Human rights defender, prisoner

Nasser Fahimi (ناصر فهیمی) is an Iranian physician, human rights defender, and a political prisoner of conscience. He is also the first figure in the political history of Iran who formally requested the Islamic Republic to revoke his Iranian citizenship due to its type of government (a dictatorship).

== Early life ==
Nasser Fahimi was born on May 8, 1974, in Sanandaj, Kurdistan province of Iran.

== Activity ==
In an open letter addressed to the High Commissioner for Human Rights, Verónica Michelle Bachelet, and the President of the United States, Joe Biden, he called for the intensification of human rights condemnations against the Islamic Republic.

== Arrest and imprisonment ==
He was first arrested in 1998 during the protests aimed at condemning the supporting actions of the Turkish government for Abdullah Ocalan. Also, in 2010, after 21 days of being arrested in an unknown place, he was transferred to jail 209.

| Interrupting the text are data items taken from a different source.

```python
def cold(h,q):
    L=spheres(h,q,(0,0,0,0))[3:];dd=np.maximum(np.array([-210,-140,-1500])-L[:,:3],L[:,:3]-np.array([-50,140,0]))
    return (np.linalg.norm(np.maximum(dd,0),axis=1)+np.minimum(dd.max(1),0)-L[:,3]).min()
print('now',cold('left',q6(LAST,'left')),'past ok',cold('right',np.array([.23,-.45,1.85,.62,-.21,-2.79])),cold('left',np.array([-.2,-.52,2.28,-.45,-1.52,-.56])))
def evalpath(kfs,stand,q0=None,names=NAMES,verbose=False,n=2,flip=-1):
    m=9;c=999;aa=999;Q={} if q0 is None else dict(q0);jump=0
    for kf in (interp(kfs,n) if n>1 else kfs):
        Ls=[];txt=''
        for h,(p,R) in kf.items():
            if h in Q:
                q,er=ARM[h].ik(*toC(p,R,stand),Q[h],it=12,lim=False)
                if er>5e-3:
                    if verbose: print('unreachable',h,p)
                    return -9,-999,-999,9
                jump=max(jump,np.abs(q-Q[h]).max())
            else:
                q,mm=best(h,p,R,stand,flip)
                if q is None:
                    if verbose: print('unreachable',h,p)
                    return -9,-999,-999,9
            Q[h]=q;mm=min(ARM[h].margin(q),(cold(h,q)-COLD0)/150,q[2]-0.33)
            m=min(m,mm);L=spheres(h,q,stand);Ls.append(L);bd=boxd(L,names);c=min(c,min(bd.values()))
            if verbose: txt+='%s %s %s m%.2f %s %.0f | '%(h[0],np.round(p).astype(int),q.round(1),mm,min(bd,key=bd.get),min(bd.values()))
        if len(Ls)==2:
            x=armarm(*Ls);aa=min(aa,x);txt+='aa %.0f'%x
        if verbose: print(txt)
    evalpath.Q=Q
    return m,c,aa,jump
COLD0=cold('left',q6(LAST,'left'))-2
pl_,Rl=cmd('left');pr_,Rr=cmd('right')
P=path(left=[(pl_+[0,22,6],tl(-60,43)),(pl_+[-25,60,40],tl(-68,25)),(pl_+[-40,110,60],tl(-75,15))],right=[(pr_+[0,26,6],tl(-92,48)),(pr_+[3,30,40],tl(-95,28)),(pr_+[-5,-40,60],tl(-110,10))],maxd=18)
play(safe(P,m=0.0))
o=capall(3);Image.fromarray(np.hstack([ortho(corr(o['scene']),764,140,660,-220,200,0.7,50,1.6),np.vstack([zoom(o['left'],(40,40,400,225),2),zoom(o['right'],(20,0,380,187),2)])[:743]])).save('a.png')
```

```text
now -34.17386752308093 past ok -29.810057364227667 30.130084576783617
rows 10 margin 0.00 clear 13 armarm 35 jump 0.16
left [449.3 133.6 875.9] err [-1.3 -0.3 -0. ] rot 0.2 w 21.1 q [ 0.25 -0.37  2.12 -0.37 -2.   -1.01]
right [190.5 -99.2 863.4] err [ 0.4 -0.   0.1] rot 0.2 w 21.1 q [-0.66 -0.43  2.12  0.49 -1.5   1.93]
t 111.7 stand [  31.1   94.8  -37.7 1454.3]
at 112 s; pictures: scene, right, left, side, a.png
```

He was also sentenced to 10 years in prison in 2014, by Abolqasem Salavati on the charge of "administration of opposition groups". In 2015, he was sentenced to six months in prison and 74 lashes on the charge of "insulting judicial authorities". He has also been imprisoned in Fashafouyeh Prison for one year where he was also denied access to medical services.

== Cancellation of citizenship ==
In a message to Ali Khamenei, the Supreme Leader and Hassan Rouhani, the President of Iran, Fahimi requested the judiciary to revoke his official citizenship due to the regime's dictatorship.